I facilitate creative thinking sessions for major corporate customers and it is sometimes a challenge to displace the delegates out of their conventional ways of thinking. If I want to generate really creative and unorthodox ideas then I often introduce a random stimulus. The easiest one to start with is the random word.
Just pick up a dictionary and choose a noun at random. Write the word on the top of the flipchart paper and then underneath list 5 or 6 attributes of that word. Then force connections between the word or its attributes and the problem to be solved. You will find that all sorts of new associations spring to mind.
Say the problem is how to attract the best applicants to join your company. The random word from the dictionary is – eucalyptus. You write eucalyptus on the sheet and then list some attributes or associations – say Australia, gum, Koala bear, branches, medecine. Some of the ideas that might be triggered are:
– Recruit Australians and New Zealanders
– Offer the opportunity to take time off and travel the world
– Offer free packs of dental gum to anyone who applies
– Stick notices about your job opportunities on boards at gyms and clubs
– Run a recruitment seminar at a Zoo
– Give applicants a branded teddy bear to show what a caring company you are
– Offer medical insurance and health checks
– Run a publicity event that helps a local hospital
– Show people how their career can branch out if they join your company
Keep adding suggestions until you run out or ideas and then turn over the flip chart and pick a new random noun from the dictionary. Some words work much better than others though you never know which until you try them. I generally find that simple concrete nouns like fish, corner, stick or house work better than abstract nouns like faith or sorrow. But you have to try with whatever you get. When you have a long list of ideas from several random words then you evaluate them using some agreed criteria to select and refine the best ones.
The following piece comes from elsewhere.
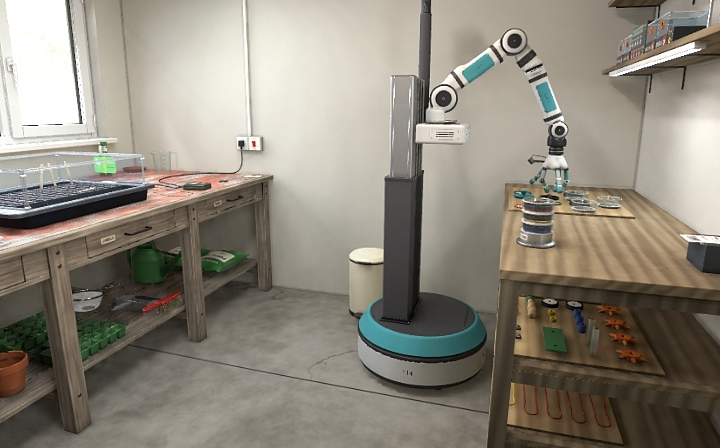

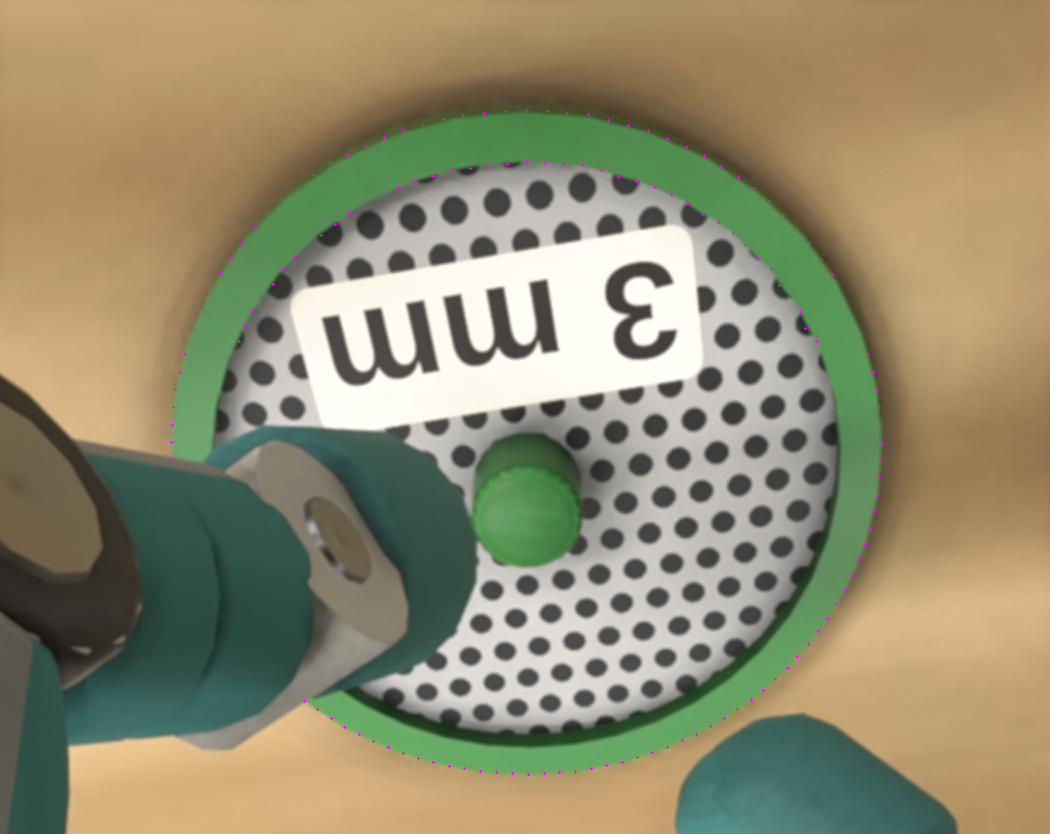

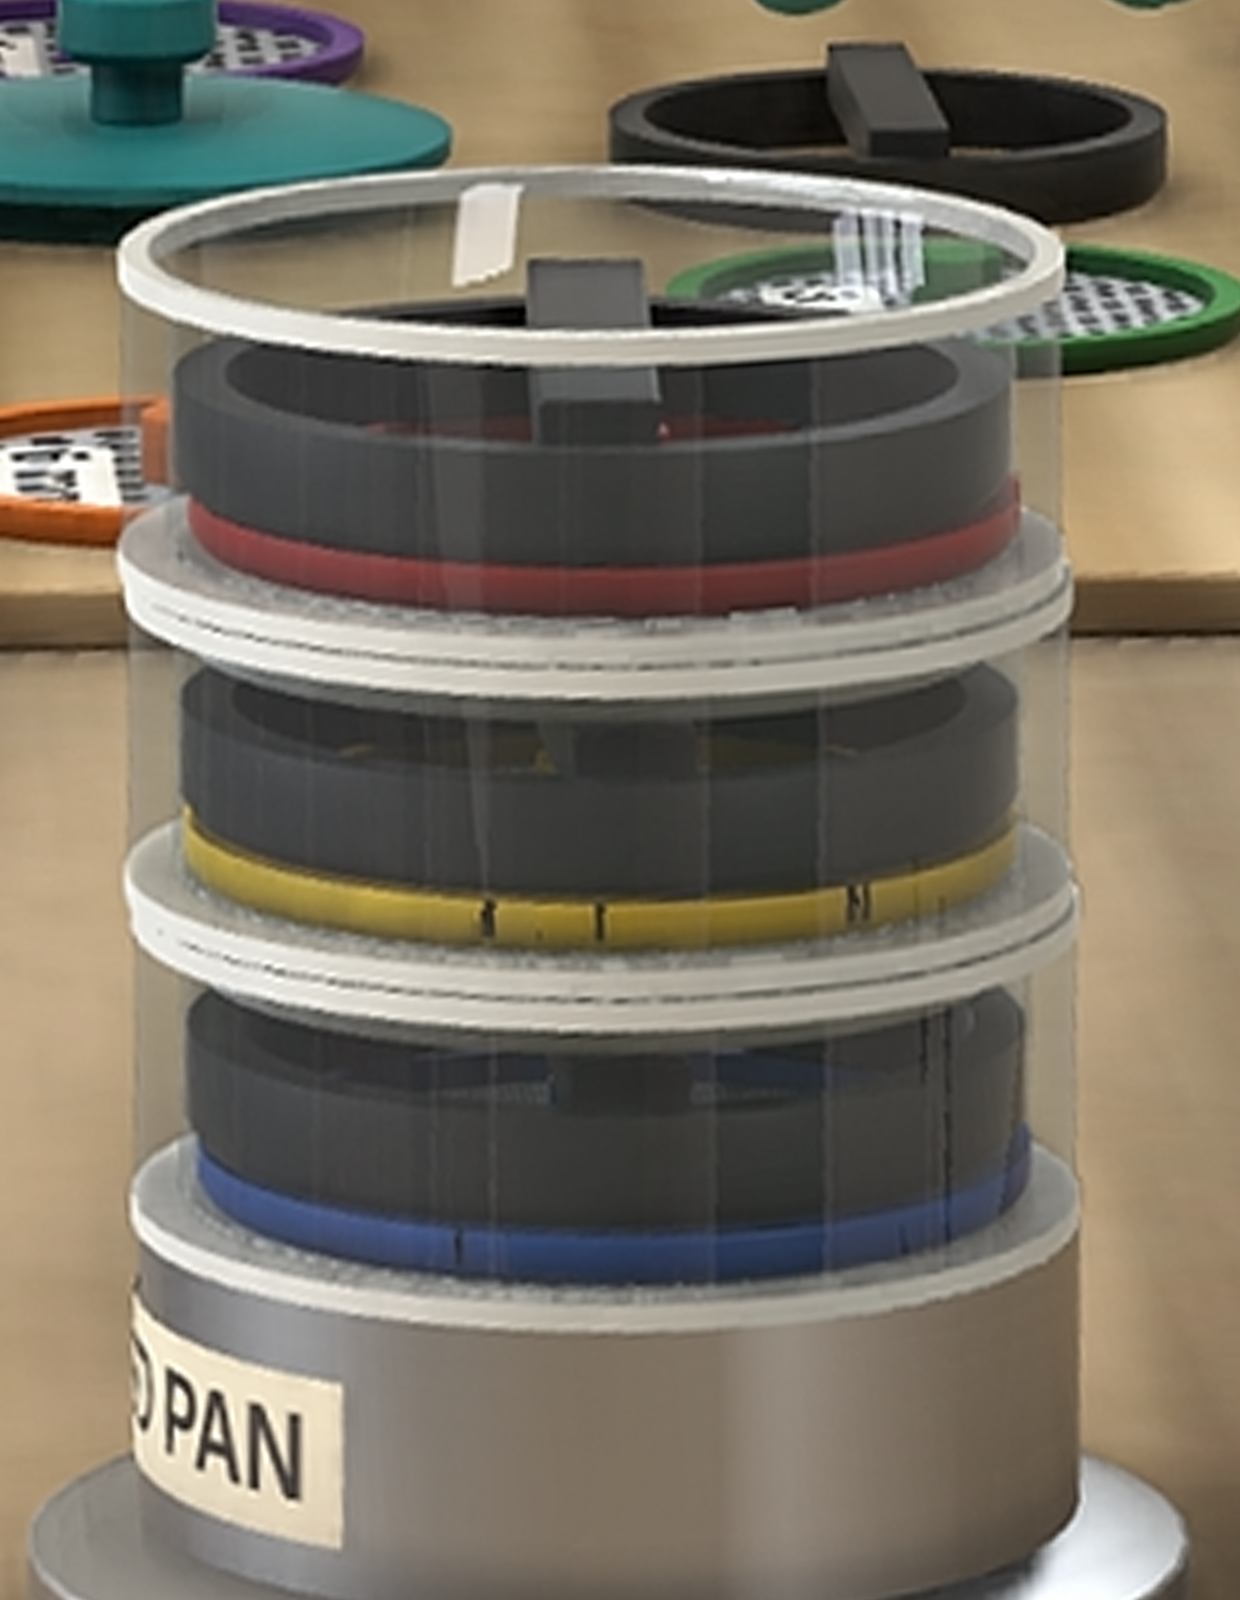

Why does a stimulus like the random word work? It forces the brain to start from a new departure point, to come at the problem from a new direction. The brain is a lazy organ; it will automatically lapse into familiar patterns and solve problems the way it has always done unless you give it a jog and start it from a new point. However, the brain is clever at forcing connections between disparate things so when you prompt your mind with a strange stimulus it responds by finding creative connections.
You can also use random pictures, objects, songs or a walk to introduce brainstorm stimuli. You can bring along a selection of photos of random objects or ask people to bring an object that they think will be unusual (without telling them why). You can also ask people to go for a walk in a city centre or around an art gallery or museum and then tell you about something they saw. That then becomes the starting point for the brainstorm.